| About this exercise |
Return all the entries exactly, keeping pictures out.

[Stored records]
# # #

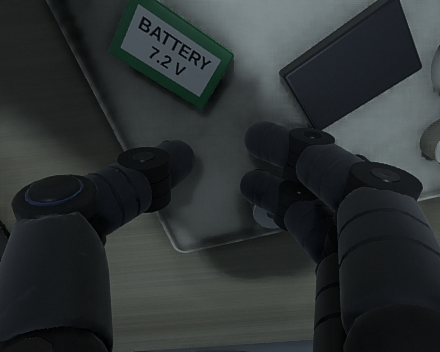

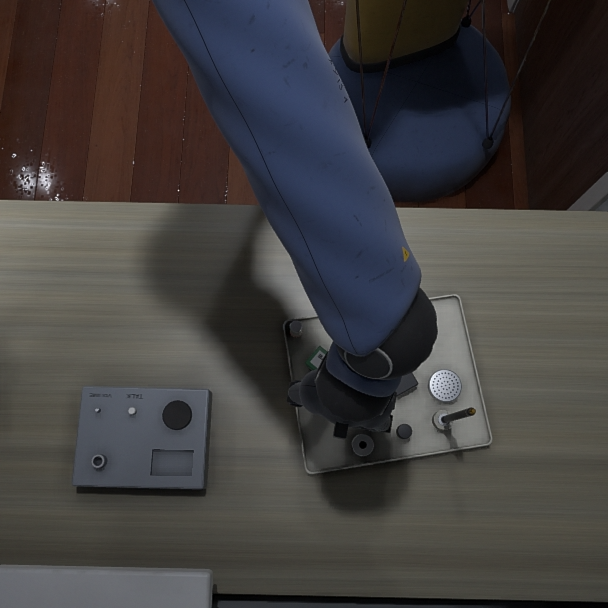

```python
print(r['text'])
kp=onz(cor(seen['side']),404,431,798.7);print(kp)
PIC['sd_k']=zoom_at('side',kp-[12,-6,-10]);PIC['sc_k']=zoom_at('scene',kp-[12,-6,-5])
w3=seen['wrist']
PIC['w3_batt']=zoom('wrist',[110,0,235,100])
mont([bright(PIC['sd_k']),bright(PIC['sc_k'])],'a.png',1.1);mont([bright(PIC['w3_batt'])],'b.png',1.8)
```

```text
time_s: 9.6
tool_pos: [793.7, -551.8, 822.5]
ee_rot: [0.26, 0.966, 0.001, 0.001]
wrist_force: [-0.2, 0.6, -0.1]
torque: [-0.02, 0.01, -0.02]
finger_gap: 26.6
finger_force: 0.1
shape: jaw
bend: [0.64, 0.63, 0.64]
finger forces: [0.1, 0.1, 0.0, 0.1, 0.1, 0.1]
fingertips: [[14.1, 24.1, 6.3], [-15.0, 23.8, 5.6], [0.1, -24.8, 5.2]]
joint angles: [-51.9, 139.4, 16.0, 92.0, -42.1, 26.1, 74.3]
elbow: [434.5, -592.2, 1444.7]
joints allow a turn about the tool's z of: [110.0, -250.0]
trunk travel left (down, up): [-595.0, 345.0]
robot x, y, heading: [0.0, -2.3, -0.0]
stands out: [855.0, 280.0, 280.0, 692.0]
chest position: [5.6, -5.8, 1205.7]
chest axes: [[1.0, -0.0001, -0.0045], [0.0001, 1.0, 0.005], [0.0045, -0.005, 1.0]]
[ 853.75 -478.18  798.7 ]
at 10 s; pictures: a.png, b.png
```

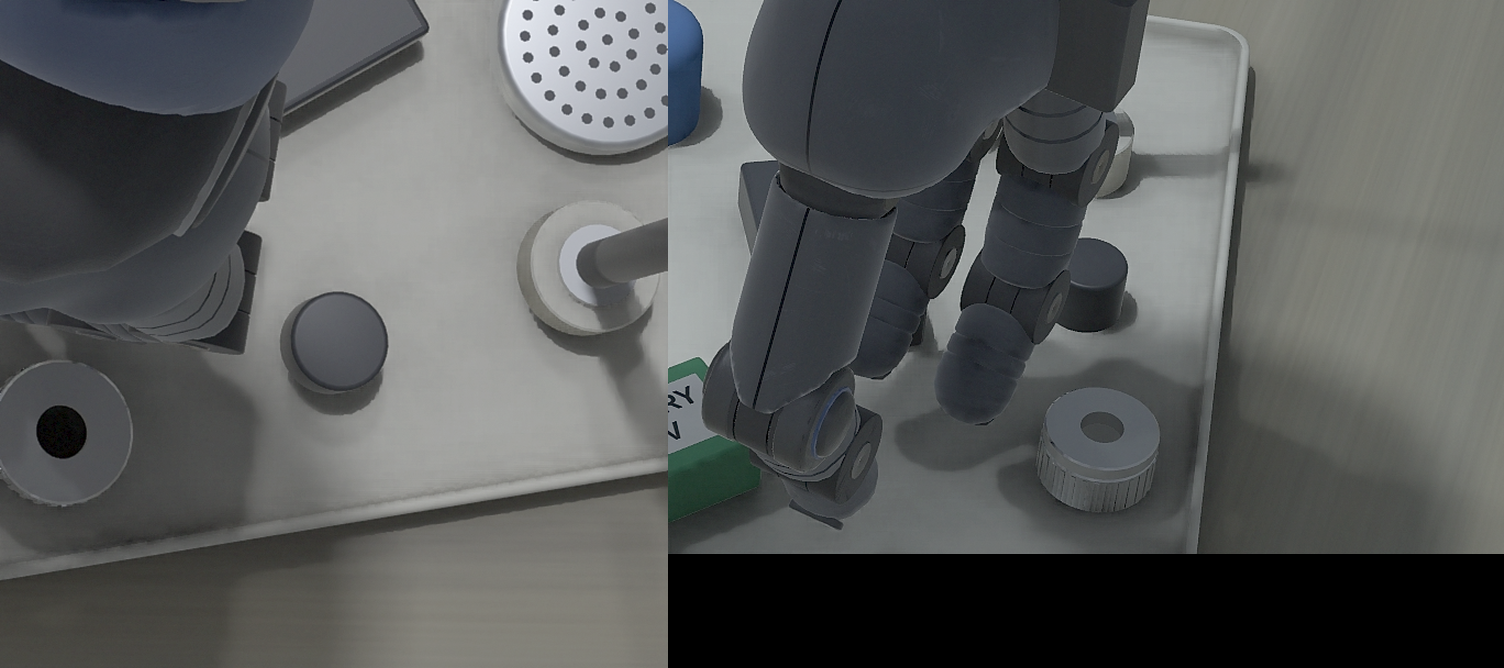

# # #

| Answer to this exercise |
```python
print(r['text'])
kp=onz(cor(seen['side']),404,431,798.7);print(kp)
PIC['sd_k']=zoom_at('side',kp-[12,-6,-10]);PIC['sc_k']=zoom_at('scene',kp-[12,-6,-5])
w3=seen['wrist']
PIC['w3_batt']=zoom('wrist',[110,0,235,100])
mont([bright(PIC['sd_k']),bright(PIC['sc_k'])],'a.png',1.1);mont([bright(PIC['w3_batt'])],'b.png',1.8)
```

```text
time_s: 9.6
tool_pos: [793.7, -551.8, 822.5]
ee_rot: [0.26, 0.966, 0.001, 0.001]
wrist_force: [-0.2, 0.6, -0.1]
torque: [-0.02, 0.01, -0.02]
finger_gap: 26.6
finger_force: 0.1
shape: jaw
bend: [0.64, 0.63, 0.64]
finger forces: [0.1, 0.1, 0.0, 0.1, 0.1, 0.1]
fingertips: [[14.1, 24.1, 6.3], [-15.0, 23.8, 5.6], [0.1, -24.8, 5.2]]
joint angles: [-51.9, 139.4, 16.0, 92.0, -42.1, 26.1, 74.3]
elbow: [434.5, -592.2, 1444.7]
joints allow a turn about the tool's z of: [110.0, -250.0]
trunk travel left (down, up): [-595.0, 345.0]
robot x, y, heading: [0.0, -2.3, -0.0]
stands out: [855.0, 280.0, 280.0, 692.0]
chest position: [5.6, -5.8, 1205.7]
chest axes: [[1.0, -0.0001, -0.0045], [0.0001, 1.0, 0.005], [0.0045, -0.005, 1.0]]
[ 853.75 -478.18  798.7 ]
at 10 s; pictures: a.png, b.png
```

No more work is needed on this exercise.